Digital Publishing Hub
Help for publishers and students of publishing

Page Size Issues in fixed-layout ePub

Page Size Issues in fixed-layout ePub

Following on from page size in the reflowable eBook, how about the fixed-layout eBook after it has been created as a print book? So you have used InDesign to create a wonderful printed book of a Shakespeare play, and you chose a standard page size (my example is: 216mm x138mm). Now when you make the fixed layout eBook from the spreads there might be a few observable problems.

Proportion

Our print book spreads will become landscape in the fixed-layout eBook. So, we will get the following proportions:

width:138 x 2 = 278 height = 216

Proportion = 216/278 = 0.7777

On a computer running Apple iBooks or any other eReader, the proportion is not really significant because all computer displays vary in proportion. However, on a tablet such as the iPad the proportion is specifically 6x8 or 0.75. So, we need to modify the size of the pages in the InDesign file very slightly; keeping the width of the pages, we take the width of the spread and multiply by 0.75 and we get 208.5. So we lose about 8mm in the height.

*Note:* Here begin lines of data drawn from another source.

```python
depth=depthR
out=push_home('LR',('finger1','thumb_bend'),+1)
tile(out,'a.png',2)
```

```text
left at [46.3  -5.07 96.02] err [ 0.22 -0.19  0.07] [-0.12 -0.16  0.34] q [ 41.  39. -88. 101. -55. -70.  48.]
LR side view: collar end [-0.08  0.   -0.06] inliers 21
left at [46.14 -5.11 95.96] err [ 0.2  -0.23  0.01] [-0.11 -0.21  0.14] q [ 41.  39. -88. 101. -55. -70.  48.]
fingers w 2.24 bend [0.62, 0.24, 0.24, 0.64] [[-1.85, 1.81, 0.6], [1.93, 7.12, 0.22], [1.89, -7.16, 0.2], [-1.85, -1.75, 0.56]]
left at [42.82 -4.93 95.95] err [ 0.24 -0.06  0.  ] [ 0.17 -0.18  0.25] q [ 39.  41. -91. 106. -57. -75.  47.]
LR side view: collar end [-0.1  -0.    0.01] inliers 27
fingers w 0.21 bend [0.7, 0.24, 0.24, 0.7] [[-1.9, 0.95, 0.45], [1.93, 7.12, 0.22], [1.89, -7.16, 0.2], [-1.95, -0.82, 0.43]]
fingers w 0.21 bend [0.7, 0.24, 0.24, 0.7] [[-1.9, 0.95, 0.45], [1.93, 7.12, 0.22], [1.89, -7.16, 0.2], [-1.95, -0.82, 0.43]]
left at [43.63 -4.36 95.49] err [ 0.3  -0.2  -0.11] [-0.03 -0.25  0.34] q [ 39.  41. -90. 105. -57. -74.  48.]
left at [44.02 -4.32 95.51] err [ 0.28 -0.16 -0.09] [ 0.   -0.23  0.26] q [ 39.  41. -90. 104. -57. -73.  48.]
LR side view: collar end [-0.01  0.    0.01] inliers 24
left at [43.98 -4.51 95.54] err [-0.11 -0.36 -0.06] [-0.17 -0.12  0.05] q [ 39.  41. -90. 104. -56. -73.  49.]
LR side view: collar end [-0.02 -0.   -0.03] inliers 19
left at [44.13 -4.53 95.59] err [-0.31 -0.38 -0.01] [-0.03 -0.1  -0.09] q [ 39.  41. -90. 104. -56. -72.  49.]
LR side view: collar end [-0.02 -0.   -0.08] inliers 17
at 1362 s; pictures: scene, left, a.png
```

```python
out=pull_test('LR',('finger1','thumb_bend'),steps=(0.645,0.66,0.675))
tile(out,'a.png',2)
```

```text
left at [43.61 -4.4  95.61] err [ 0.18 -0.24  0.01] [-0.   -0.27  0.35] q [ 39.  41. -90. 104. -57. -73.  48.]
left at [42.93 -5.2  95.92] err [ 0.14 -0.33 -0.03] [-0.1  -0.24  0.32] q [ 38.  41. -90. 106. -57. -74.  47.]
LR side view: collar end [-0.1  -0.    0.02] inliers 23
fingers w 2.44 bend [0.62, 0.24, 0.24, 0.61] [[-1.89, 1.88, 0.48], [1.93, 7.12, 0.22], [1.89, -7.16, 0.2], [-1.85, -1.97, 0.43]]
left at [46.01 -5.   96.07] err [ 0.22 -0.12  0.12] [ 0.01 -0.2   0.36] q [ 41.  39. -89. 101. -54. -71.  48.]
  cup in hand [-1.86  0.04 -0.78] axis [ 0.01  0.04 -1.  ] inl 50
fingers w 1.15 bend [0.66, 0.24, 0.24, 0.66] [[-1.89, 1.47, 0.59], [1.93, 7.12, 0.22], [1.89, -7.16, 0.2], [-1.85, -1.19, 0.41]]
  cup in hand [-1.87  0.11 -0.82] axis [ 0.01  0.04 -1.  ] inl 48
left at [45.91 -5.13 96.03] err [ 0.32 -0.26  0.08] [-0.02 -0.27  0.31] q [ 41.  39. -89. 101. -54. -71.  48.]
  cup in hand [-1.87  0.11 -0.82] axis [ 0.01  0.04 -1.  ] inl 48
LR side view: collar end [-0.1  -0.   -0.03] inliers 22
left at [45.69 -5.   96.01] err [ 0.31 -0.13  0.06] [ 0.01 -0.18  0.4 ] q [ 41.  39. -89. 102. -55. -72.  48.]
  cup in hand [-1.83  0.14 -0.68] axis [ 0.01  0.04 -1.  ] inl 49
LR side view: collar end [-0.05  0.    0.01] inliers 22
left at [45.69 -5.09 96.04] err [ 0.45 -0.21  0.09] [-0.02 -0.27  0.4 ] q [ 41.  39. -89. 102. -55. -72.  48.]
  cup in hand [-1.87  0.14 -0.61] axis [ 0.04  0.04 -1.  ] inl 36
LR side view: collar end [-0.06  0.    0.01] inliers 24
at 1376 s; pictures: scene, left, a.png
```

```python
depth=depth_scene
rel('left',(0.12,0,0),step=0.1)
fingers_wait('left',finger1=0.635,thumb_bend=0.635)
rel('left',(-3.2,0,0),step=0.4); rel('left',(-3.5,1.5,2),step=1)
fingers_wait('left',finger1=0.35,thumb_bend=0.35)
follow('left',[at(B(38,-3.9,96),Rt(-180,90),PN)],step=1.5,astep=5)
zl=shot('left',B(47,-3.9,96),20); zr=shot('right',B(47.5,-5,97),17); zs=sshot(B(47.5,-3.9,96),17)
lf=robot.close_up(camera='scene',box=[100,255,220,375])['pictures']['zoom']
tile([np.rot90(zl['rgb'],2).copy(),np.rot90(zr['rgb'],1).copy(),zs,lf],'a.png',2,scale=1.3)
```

Here we see that the page size does not exactly fit on the iPad

Theory and Practice

The above scenario takes a book designed for print and makes one adjustment in a attempt to resolve the proportion riddle, however, in practise there may still be gaps and mysterious white lines.

It’s all about the units

The numbers that we refer to above are in millimetres because in Europe we tend to use metric units to measure page sizes.

When InDesign exports the fixed-layout eBook, it needs to make a conversion from real-world units (millimetres) to pixels. If we take a peak inside the ePub package at one of the XHTML files we see that:

<meta name="viewport" content="width=782,height=591" />

This tells the ereader that the size is 782x591. The proportion, therefore is 0.755754475703325 - very slightly wrong! The height should be: 586.5.

Let’s not edit the ePub

We don’t need to edit the XHTML code inside the ePub. No, we just need to adjust the InDesign file to use pixel units. Here’s how:

Unit Preferences

In Indesign, go to the preferences panel and find the units and increments section. Change the Ruler units for both vertical and horizontal to pixels.

Change from millimetres to pixels

Page size

Now go to File>Document setup and see that the page size is now an untidy fraction of pixels (391.181 x 591.024). Not nice!

We need to do some adjustment to these numbers to get a 3/4 proportion and hopefully exact pixels numbers. Pixels are tiny little units so this should not impact our designs too much.

The result is a page width of 396 pixels and page height of 594 pixels. When we add 2 pages together the landscape becomes 792 x 594 = 8 x 6.

Document set up or pages size

You can go back to the File>Document setup and change the page size. This will work, however, you can use the Page Tool on the tool palette and select all master pages in the Pages panel. You then can control the reference point for the change to happen (choose the centre top).

In the documents setup we now need to adjust to a whole pixel number.

Then you need to apply the master pages to all pages and also set the page size in the document setup panel.